Разноцветные нити серпантина пересекали зал из угла в угол. Высокая, под самый потолок елка переливалась огнями. Воздух был пропитан запахом хвои и духов. Музыка, смех, веселые лица нарядных женщин и элегантных кавалеров — все сливалось в один волшебный новогодний праздник.
Андреева в белом платье с глубоким вырезом, длинных перчатках до локтя и сверкающей диадеме на отливающих медью волосах привлекала всеобщее внимание.
Из-за колонны появился Горький и, найдя глазами Марию Федоровну, решительно направился к ней.
— Алексей Максимович! Милый! С наступающим Новым Годом! Пусть он будет для вас самым счастливым! — ее карие глаза лучились.
Тот взволнованно кивнул, сжимая в руках пачку исписанных листов бумаги.
— Я, Мария Федоровна, хочу вам подарок сделать! Вот, возьмите! — смущенно пробасил он, протягивая рукопись.
— Ваша новая пьеса!? — обрадовалась Андреева.
— Поэма. «Человек». Прочтите то, что в самом конце и… Ну, это… потом… — смутился он и, развернувшись, поспешно затерялся в толпе гостей.
Мария Федоровна открыла рукопись на последней странице:
«Кладу эту вещь к Вашим ногам, — прочитала она, отказываясь верить собственным глазам. — Каждая строка ее — кусочек моего сердца… — У нее перехватило дыхание. — Крепкое оно было, сердчишко, а сейчас Вы можете приказать вырезать из него каблучки к туфелькам своим, и я только был бы счастлив этим!»

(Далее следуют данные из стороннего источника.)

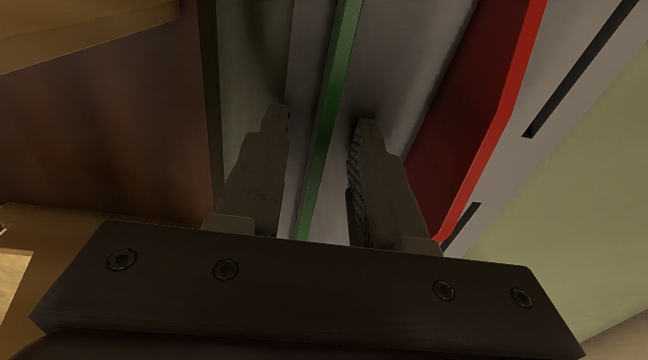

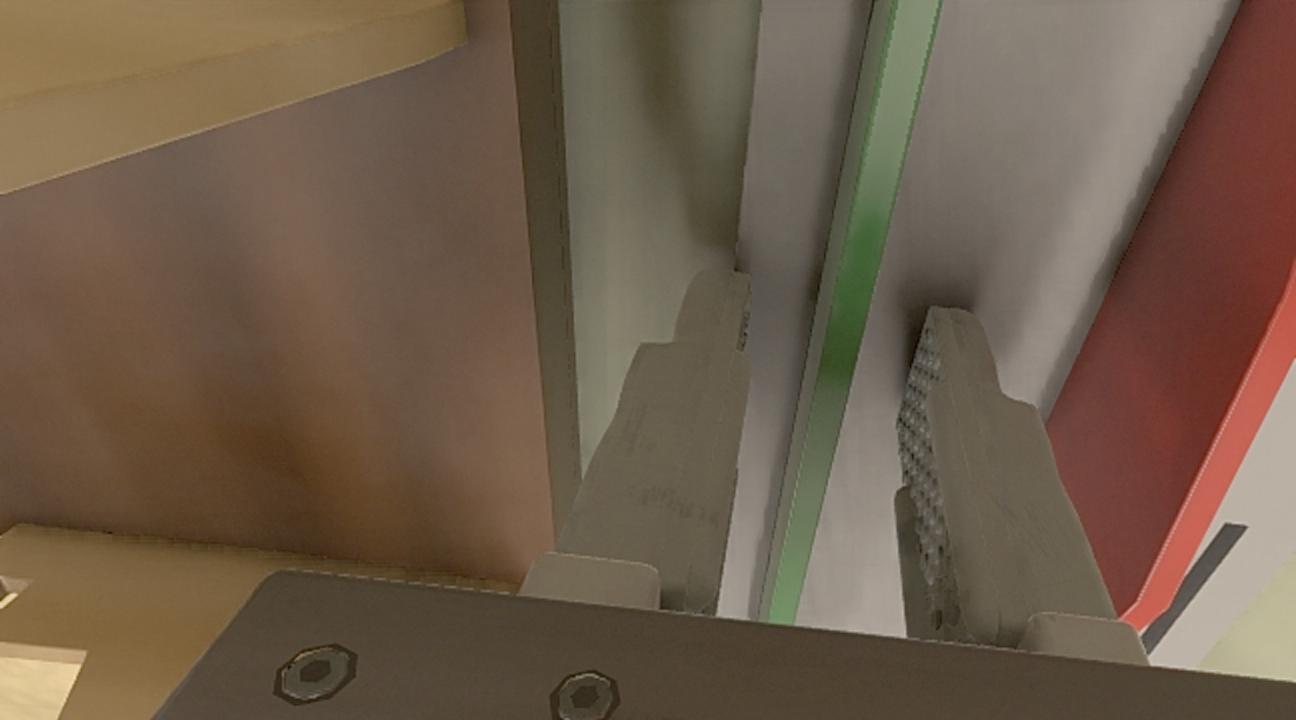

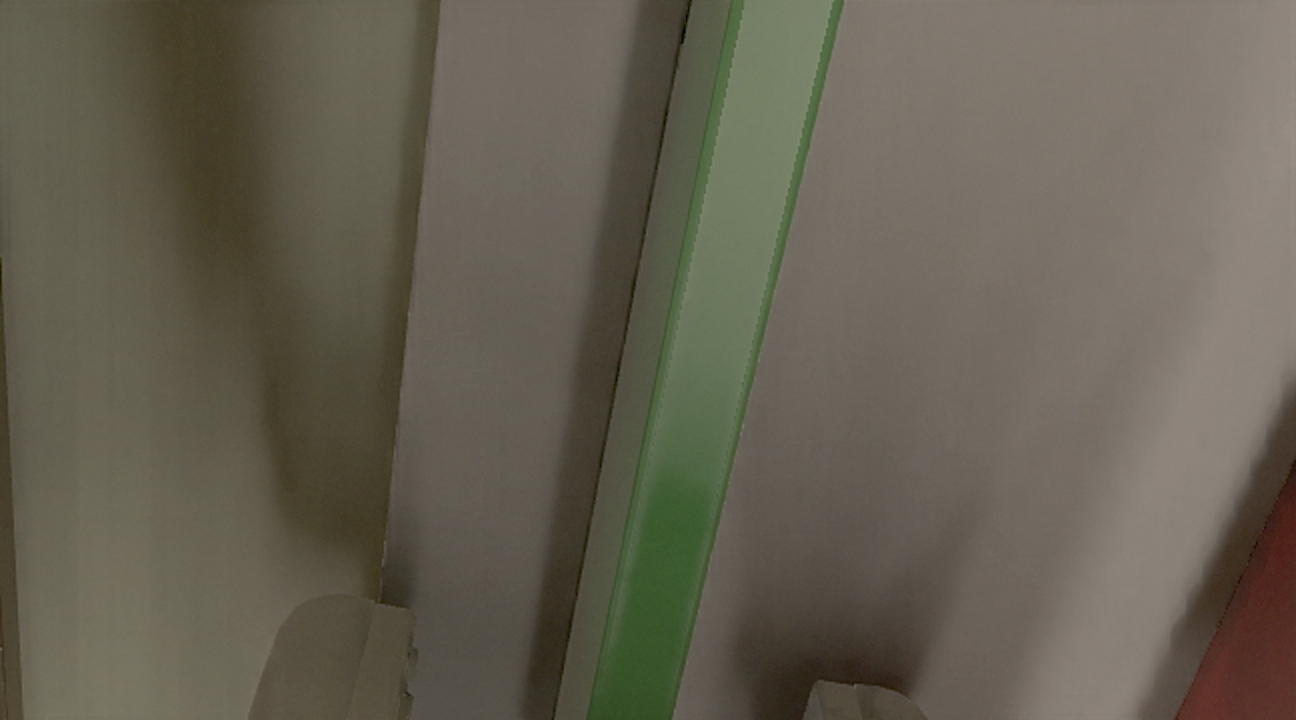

Огни стали ярче… Музыка громче… Все закружилось вокруг… На мгновение показалось, что пол, раскачиваясь, уходит из-под ног, словно стоит она на палубе корабля, который уносит ее — в счастье…
Она прижала рукопись к груди.
Неспроста екнуло ее сердце тогда, в Ялте, когда из-за длинных ресниц глянули на нее голубые глаза Алеши. Было забавно и весело — оба, Чехов и Горький, искали ее внимания. Однако она уже тогда решила, что Чехов — не ее мужчина, и уступила его Книппер. В Горьком ее привлекло необычное сочетание силы и нежности, грубости и незащищенности, безусловного таланта и неуверенности в его присутствии. Угадать в Горьком большого писателя было нетрудно. И хоть был он излишне своеобразен — не умел вести себя за столом, курил в кулак, восторгался весьма второстепенными картинами и эмалированными украшениями с золотыми драконами, но… любят, потому, что любят. Тем более, что в Горьком счастливо соединились любимый человек и единомышленник.